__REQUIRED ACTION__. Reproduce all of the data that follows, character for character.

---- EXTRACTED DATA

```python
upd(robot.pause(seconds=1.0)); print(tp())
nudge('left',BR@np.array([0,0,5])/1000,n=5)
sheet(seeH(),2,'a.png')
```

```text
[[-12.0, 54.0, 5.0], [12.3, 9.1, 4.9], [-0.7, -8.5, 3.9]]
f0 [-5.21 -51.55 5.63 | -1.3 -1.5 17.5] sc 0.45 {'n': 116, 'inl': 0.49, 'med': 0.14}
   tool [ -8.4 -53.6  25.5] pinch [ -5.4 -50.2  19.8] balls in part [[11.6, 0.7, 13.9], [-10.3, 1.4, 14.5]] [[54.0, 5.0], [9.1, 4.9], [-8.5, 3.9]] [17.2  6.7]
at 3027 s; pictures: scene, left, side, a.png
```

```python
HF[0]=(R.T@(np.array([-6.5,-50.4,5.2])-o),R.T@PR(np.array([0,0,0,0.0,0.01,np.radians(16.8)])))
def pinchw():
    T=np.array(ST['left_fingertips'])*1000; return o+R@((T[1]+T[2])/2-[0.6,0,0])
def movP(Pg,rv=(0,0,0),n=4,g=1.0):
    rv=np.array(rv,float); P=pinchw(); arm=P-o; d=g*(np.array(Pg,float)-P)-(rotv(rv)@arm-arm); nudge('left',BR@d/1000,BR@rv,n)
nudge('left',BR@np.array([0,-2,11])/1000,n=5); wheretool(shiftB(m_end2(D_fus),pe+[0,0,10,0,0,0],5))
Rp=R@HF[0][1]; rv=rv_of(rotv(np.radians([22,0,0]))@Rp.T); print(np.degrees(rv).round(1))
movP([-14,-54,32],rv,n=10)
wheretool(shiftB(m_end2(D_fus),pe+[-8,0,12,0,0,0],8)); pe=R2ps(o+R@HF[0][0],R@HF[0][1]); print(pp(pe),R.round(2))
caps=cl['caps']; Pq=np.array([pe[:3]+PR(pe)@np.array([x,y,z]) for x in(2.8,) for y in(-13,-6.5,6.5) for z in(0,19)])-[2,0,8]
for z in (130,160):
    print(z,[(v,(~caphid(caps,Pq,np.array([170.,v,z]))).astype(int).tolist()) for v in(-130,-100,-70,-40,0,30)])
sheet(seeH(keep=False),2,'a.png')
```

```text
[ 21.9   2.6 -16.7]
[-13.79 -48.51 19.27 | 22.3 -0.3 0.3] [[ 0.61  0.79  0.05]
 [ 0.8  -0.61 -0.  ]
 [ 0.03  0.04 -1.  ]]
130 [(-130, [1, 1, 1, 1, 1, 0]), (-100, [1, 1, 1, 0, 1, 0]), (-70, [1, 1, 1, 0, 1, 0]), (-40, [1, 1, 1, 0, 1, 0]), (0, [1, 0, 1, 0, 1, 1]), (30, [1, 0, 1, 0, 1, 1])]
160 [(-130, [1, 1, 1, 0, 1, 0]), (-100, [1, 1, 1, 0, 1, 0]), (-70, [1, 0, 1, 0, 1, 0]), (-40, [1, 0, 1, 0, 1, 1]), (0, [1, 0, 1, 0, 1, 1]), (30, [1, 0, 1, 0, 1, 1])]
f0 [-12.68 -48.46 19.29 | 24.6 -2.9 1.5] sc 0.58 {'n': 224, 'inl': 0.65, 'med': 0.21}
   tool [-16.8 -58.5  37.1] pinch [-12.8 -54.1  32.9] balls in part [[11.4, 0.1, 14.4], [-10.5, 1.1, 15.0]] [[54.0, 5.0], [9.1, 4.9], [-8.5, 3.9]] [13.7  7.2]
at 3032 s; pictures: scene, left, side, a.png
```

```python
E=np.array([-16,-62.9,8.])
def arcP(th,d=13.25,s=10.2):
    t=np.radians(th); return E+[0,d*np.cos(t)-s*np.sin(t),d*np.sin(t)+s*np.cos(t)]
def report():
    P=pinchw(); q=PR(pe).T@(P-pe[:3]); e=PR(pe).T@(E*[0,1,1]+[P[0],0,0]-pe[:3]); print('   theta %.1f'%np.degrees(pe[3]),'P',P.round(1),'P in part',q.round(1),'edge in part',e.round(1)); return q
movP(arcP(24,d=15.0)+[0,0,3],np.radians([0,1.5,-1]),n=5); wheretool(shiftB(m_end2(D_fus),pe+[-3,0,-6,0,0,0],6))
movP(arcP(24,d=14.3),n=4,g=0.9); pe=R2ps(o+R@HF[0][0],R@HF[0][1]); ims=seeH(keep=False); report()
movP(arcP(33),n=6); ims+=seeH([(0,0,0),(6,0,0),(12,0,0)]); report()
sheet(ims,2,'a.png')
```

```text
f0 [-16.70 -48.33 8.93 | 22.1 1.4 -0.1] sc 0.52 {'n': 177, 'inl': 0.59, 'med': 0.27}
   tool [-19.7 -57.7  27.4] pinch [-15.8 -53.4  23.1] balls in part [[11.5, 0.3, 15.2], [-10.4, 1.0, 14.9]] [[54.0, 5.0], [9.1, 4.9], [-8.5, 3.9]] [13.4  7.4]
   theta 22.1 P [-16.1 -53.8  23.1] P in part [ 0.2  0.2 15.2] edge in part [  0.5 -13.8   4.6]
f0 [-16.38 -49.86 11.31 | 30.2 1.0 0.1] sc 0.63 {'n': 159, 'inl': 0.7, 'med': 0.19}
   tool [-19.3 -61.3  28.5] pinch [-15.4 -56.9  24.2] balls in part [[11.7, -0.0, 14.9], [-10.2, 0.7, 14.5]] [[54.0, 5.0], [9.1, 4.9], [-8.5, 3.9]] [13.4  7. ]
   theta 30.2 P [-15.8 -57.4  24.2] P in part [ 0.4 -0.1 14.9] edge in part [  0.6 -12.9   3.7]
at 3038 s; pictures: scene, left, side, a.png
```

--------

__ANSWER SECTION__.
```python
upd(robot.pause(seconds=1.0)); print(tp())
nudge('left',BR@np.array([0,0,5])/1000,n=5)
sheet(seeH(),2,'a.png')
```

```text
[[-12.0, 54.0, 5.0], [12.3, 9.1, 4.9], [-0.7, -8.5, 3.9]]
f0 [-5.21 -51.55 5.63 | -1.3 -1.5 17.5] sc 0.45 {'n': 116, 'inl': 0.49, 'med': 0.14}
   tool [ -8.4 -53.6  25.5] pinch [ -5.4 -50.2  19.8] balls in part [[11.6, 0.7, 13.9], [-10.3, 1.4, 14.5]] [[54.0, 5.0], [9.1, 4.9], [-8.5, 3.9]] [17.2  6.7]
at 3027 s; pictures: scene, left, side, a.png
```

```python
HF[0]=(R.T@(np.array([-6.5,-50.4,5.2])-o),R.T@PR(np.array([0,0,0,0.0,0.01,np.radians(16.8)])))
def pinchw():
    T=np.array(ST['left_fingertips'])*1000; return o+R@((T[1]+T[2])/2-[0.6,0,0])
def movP(Pg,rv=(0,0,0),n=4,g=1.0):
    rv=np.array(rv,float); P=pinchw(); arm=P-o; d=g*(np.array(Pg,float)-P)-(rotv(rv)@arm-arm); nudge('left',BR@d/1000,BR@rv,n)
nudge('left',BR@np.array([0,-2,11])/1000,n=5); wheretool(shiftB(m_end2(D_fus),pe+[0,0,10,0,0,0],5))
Rp=R@HF[0][1]; rv=rv_of(rotv(np.radians([22,0,0]))@Rp.T); print(np.degrees(rv).round(1))
movP([-14,-54,32],rv,n=10)
wheretool(shiftB(m_end2(D_fus),pe+[-8,0,12,0,0,0],8)); pe=R2ps(o+R@HF[0][0],R@HF[0][1]); print(pp(pe),R.round(2))
caps=cl['caps']; Pq=np.array([pe[:3]+PR(pe)@np.array([x,y,z]) for x in(2.8,) for y in(-13,-6.5,6.5) for z in(0,19)])-[2,0,8]
for z in (130,160):
    print(z,[(v,(~caphid(caps,Pq,np.array([170.,v,z]))).astype(int).tolist()) for v in(-130,-100,-70,-40,0,30)])
sheet(seeH(keep=False),2,'a.png')
```

```text
[ 21.9   2.6 -16.7]
[-13.79 -48.51 19.27 | 22.3 -0.3 0.3] [[ 0.61  0.79  0.05]
 [ 0.8  -0.61 -0.  ]
 [ 0.03  0.04 -1.  ]]
130 [(-130, [1, 1, 1, 1, 1, 0]), (-100, [1, 1, 1, 0, 1, 0]), (-70, [1, 1, 1, 0, 1, 0]), (-40, [1, 1, 1, 0, 1, 0]), (0, [1, 0, 1, 0, 1, 1]), (30, [1, 0, 1, 0, 1, 1])]
160 [(-130, [1, 1, 1, 0, 1, 0]), (-100, [1, 1, 1, 0, 1, 0]), (-70, [1, 0, 1, 0, 1, 0]), (-40, [1, 0, 1, 0, 1, 1]), (0, [1, 0, 1, 0, 1, 1]), (30, [1, 0, 1, 0, 1, 1])]
f0 [-12.68 -48.46 19.29 | 24.6 -2.9 1.5] sc 0.58 {'n': 224, 'inl': 0.65, 'med': 0.21}
   tool [-16.8 -58.5  37.1] pinch [-12.8 -54.1  32.9] balls in part [[11.4, 0.1, 14.4], [-10.5, 1.1, 15.0]] [[54.0, 5.0], [9.1, 4.9], [-8.5, 3.9]] [13.7  7.2]
at 3032 s; pictures: scene, left, side, a.png
```

```python
E=np.array([-16,-62.9,8.])
def arcP(th,d=13.25,s=10.2):
    t=np.radians(th); return E+[0,d*np.cos(t)-s*np.sin(t),d*np.sin(t)+s*np.cos(t)]
def report():
    P=pinchw(); q=PR(pe).T@(P-pe[:3]); e=PR(pe).T@(E*[0,1,1]+[P[0],0,0]-pe[:3]); print('   theta %.1f'%np.degrees(pe[3]),'P',P.round(1),'P in part',q.round(1),'edge in part',e.round(1)); return q
movP(arcP(24,d=15.0)+[0,0,3],np.radians([0,1.5,-1]),n=5); wheretool(shiftB(m_end2(D_fus),pe+[-3,0,-6,0,0,0],6))
movP(arcP(24,d=14.3),n=4,g=0.9); pe=R2ps(o+R@HF[0][0],R@HF[0][1]); ims=seeH(keep=False); report()
movP(arcP(33),n=6); ims+=seeH([(0,0,0),(6,0,0),(12,0,0)]); report()
sheet(ims,2,'a.png')
```

```text
f0 [-16.70 -48.33 8.93 | 22.1 1.4 -0.1] sc 0.52 {'n': 177, 'inl': 0.59, 'med': 0.27}
   tool [-19.7 -57.7  27.4] pinch [-15.8 -53.4  23.1] balls in part [[11.5, 0.3, 15.2], [-10.4, 1.0, 14.9]] [[54.0, 5.0], [9.1, 4.9], [-8.5, 3.9]] [13.4  7.4]
   theta 22.1 P [-16.1 -53.8  23.1] P in part [ 0.2  0.2 15.2] edge in part [  0.5 -13.8   4.6]
f0 [-16.38 -49.86 11.31 | 30.2 1.0 0.1] sc 0.63 {'n': 159, 'inl': 0.7, 'med': 0.19}
   tool [-19.3 -61.3  28.5] pinch [-15.4 -56.9  24.2] balls in part [[11.7, -0.0, 14.9], [-10.2, 0.7, 14.5]] [[54.0, 5.0], [9.1, 4.9], [-8.5, 3.9]] [13.4  7. ]
   theta 30.2 P [-15.8 -57.4  24.2] P in part [ 0.4 -0.1 14.9] edge in part [  0.6 -12.9   3.7]
at 3038 s; pictures: scene, left, side, a.png
```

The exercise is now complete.